Любопытно, что в некоторых древних культурных системах глупцов (дураков, шутов) связывали с мрачными символическими образами. Они были инверсиями королей и правителей, ими заменяли последних во время ритуалов жертвоприношения. Вспомним и об отношении к юродивым как «божьим людям» в отечественной культурной традиции, об их особой связи с царями (характерный литературный пример – «Борис Годунов» А. С. Пушкина). Юродство в православии было одной из форм интеллектуального критицизма, сближаясь в этом смысле с феноменом античных киников или мусульманских дервишей. Юродивый – актер, ибо наедине с собою он не юродствует. Для зрителя он надевает личину безумия, глумится как скоморох, «шалует». Осмеяние порока и зла – одна из форм протеста в юродстве, причем смех – «надзаконное» средство. И в поведении, и в философии юродство тесно соприкасается с институтом шутов Западной Европы. Основной постулат философии шута: все дураки, а самый больший дурак тот, кто не знает, что он дурак. Кто сам себя признал дураком, перестал быть таковым. То есть единственный неподдельный мудрец – это юродивый, притворяющийся дураком. Общая черта и православного юродивого, и шута римско-католической Европы – отчуждение от общества. Как писал известный российский ученый А. М. Панченко, «юродивый становился в позу отверженного; шут был неприкасаем. По городскому праву шут приравнивался к палачу, и ему запрещалось селиться среди добропорядочных горожан».
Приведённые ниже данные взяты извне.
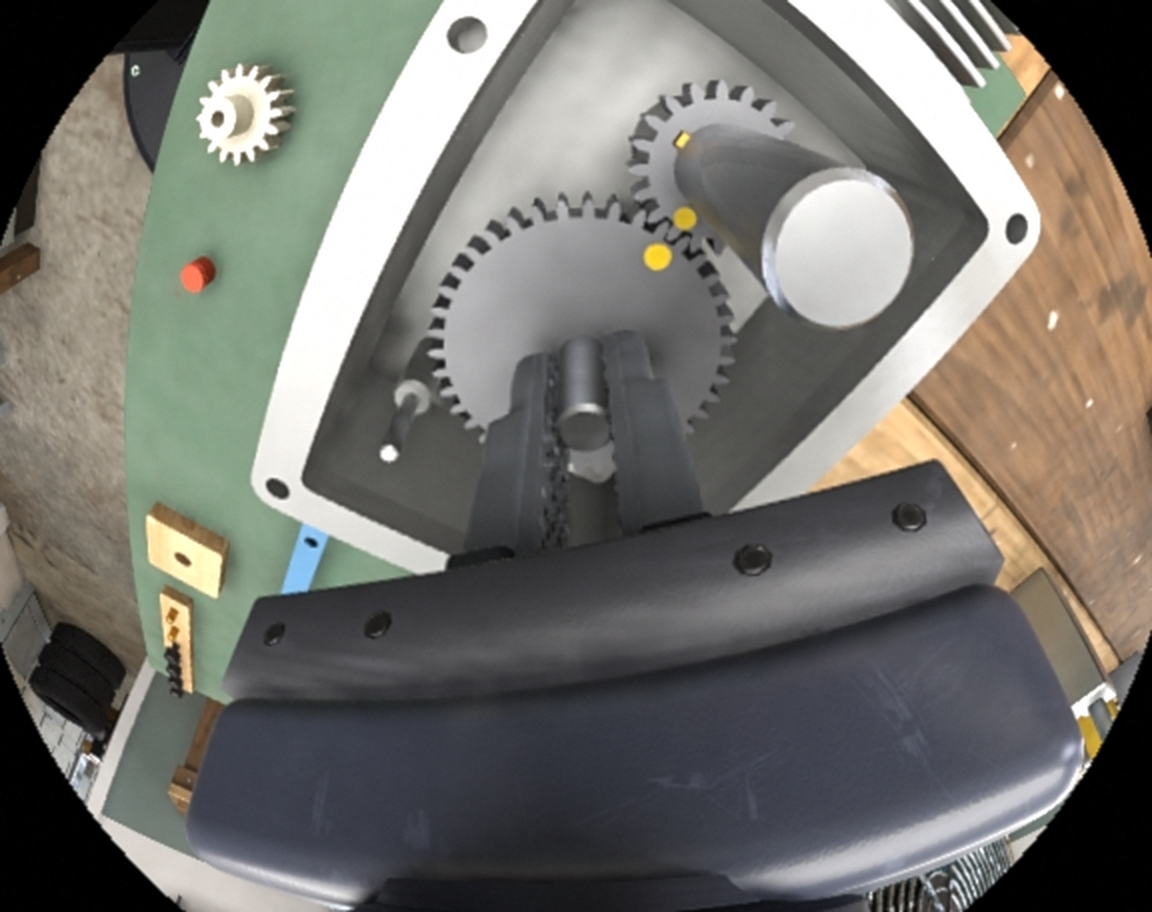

Анализируя сквозь призму исторической поэтики функции плута, шута и дурака в средневековом европейском романе, великий русский филолог М. М. Бахтин подчеркивал, что шут и дурак выступают как метаморфоза царя и бога, находящихся в преисподней, в смерти. Аналогичный момент превращения бога и царя в раба, преступника и шута Бахтин находил в римских сатурналиях и в христианских страстях Бога. «Фигуры эти, конечно, далеко не новые, их знала и античность, и Древний Восток. Если опускать в эти образы исторический лот, то он ни в одном из них не достанет дна: так глубоко это дно. Культовое значение соответствующих античных масок лежит сравнительно близко, в полном свете исторического дня, дальше они уходят в глубины доклассового фольклора… Им присуща своеобразная особенность и право – быть чужими в этом мире». По Бахтину, маски шута и дурака, имея глубокие народные корни, обладают привилегиями непричастности жизни самого шута и неприкосновенности шутовского слова. Все это указывает на сохранение древней сакральной традиции. В данном контексте «трепанирование дурака» – символ двойной метаморфозы, наделенного священной силой существа (первая метаморфоза: царь и бог в преисподней = шут; вторая метаморфоза: шут, дурак подвергаются магико-мистическому преобразованию = трепанирование) (Рис. 41).